Federal investigations, indictments, and convictions provide verifiable evidence of these issues and underscore the need for tighter oversight, auditing of nonprofits, careful regulation of remittance networks, and greater transparency in welfare disbursements. These measures are essential to prevent fraud, limit the potential for extremist financing, and protect both the domestic population and vulnerable communities abroad.
The Powder Keg of Multiculturalism
The moment Trump spoke, the predictable chorus of Western elites emerged: “Somali communities are beyond critique.” Suddenly, Somalia is no longer a failed state. Suddenly, it is taboo to point out exported dysfunction.

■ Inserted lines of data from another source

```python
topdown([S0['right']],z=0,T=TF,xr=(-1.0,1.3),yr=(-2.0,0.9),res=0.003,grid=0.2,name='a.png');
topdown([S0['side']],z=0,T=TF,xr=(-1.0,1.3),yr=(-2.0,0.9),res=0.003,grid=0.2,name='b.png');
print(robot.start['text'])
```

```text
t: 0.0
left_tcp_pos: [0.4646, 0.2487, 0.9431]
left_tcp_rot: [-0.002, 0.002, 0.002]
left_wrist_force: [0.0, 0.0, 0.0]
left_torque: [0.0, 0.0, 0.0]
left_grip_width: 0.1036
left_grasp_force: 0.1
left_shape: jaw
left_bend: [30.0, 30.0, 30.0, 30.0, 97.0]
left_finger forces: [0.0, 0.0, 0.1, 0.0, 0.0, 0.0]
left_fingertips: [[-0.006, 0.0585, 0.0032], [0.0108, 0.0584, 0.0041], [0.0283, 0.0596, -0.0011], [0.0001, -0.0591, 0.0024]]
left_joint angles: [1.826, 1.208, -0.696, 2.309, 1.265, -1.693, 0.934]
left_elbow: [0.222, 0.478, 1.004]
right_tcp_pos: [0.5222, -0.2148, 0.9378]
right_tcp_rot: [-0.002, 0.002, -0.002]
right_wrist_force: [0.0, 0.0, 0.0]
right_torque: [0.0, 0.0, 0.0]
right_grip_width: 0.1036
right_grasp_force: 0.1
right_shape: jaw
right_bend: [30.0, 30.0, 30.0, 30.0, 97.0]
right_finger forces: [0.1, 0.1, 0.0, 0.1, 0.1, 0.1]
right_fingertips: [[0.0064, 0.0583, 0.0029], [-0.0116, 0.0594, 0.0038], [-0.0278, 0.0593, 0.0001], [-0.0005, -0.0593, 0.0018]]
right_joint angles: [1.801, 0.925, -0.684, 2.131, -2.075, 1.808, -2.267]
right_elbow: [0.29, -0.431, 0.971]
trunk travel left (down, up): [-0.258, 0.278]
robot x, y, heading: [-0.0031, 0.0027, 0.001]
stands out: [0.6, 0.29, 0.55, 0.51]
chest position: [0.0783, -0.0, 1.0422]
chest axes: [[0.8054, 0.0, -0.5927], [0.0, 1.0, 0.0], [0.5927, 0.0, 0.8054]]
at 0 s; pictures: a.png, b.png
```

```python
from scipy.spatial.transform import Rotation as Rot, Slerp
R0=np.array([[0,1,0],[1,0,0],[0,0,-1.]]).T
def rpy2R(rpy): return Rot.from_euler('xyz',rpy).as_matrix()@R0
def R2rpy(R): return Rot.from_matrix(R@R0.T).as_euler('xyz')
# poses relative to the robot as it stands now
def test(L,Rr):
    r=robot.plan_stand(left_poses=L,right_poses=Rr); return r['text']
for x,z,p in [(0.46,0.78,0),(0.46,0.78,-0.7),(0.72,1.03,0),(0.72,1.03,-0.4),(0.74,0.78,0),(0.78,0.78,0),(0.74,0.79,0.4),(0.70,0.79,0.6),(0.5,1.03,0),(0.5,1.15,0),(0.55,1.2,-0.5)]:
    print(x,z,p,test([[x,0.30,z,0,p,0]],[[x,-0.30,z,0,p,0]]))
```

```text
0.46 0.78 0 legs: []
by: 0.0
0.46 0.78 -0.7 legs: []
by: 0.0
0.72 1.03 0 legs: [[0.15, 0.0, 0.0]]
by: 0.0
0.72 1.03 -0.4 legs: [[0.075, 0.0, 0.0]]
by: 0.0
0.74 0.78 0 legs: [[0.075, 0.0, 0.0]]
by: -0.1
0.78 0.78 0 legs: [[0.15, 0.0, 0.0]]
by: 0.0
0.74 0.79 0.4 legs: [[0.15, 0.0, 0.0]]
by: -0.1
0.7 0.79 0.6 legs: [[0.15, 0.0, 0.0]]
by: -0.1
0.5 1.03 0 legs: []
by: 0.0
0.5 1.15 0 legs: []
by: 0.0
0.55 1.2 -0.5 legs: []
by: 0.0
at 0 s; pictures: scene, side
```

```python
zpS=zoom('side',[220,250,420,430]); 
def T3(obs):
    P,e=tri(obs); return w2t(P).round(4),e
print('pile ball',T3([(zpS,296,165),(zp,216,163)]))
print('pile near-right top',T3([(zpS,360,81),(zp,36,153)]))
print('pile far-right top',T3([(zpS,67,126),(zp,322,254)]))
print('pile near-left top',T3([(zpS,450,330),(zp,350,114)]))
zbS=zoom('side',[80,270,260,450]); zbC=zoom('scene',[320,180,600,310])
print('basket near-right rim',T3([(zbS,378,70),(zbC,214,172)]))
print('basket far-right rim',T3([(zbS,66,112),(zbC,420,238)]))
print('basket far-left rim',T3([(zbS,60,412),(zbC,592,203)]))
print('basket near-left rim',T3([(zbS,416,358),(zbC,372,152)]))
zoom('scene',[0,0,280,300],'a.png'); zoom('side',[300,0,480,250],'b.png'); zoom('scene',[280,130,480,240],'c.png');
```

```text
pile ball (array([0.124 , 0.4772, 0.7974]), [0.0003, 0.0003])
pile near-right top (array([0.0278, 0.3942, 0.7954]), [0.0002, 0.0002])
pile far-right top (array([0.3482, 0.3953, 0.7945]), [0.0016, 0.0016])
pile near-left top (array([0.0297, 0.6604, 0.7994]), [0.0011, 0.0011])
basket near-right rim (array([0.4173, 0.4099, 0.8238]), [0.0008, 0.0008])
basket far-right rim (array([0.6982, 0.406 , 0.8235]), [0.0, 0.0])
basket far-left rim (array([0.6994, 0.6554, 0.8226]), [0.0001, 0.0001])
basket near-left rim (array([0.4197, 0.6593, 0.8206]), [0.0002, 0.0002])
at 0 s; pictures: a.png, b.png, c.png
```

Reality is binary. Somalia is either a failed state, in which case it cannot be used to justify mass immigration without oversight, or it is not, in which case the diaspora should be fixing their own country. You cannot have it both ways.
When Western governments import millions from a society built on corruption, clan loyalty, and lawlessness, and then refuse to enforce integration, the consequences are predictable: crime, extremist financing, and cultural conflict. Integration fails. Communities self-isolate. Parallel structures form. Liberalism collapses under its own ideology. Yes, being too liberal and letting in extremists will end up killing the liberalist ideas you claim to protect. And yet people still seem surprised when certain religious
groups import things as heinous as Sharia and female genital mutilation.
Conclusion
Trump can be hated. But on Somalia he is right. Liberal elites, multicultural activists, and NGOs cannot hide reality behind ideology. Somalia’s political culture exports dysfunction. Diaspora networks reproduce the same problems abroad. And Western governments refuse to confront it.
Liberalism is destroyed not by outsiders but by those too cowardly to defend it. Ignore the truth about Somalia and its diaspora at your peril. Enough is enough.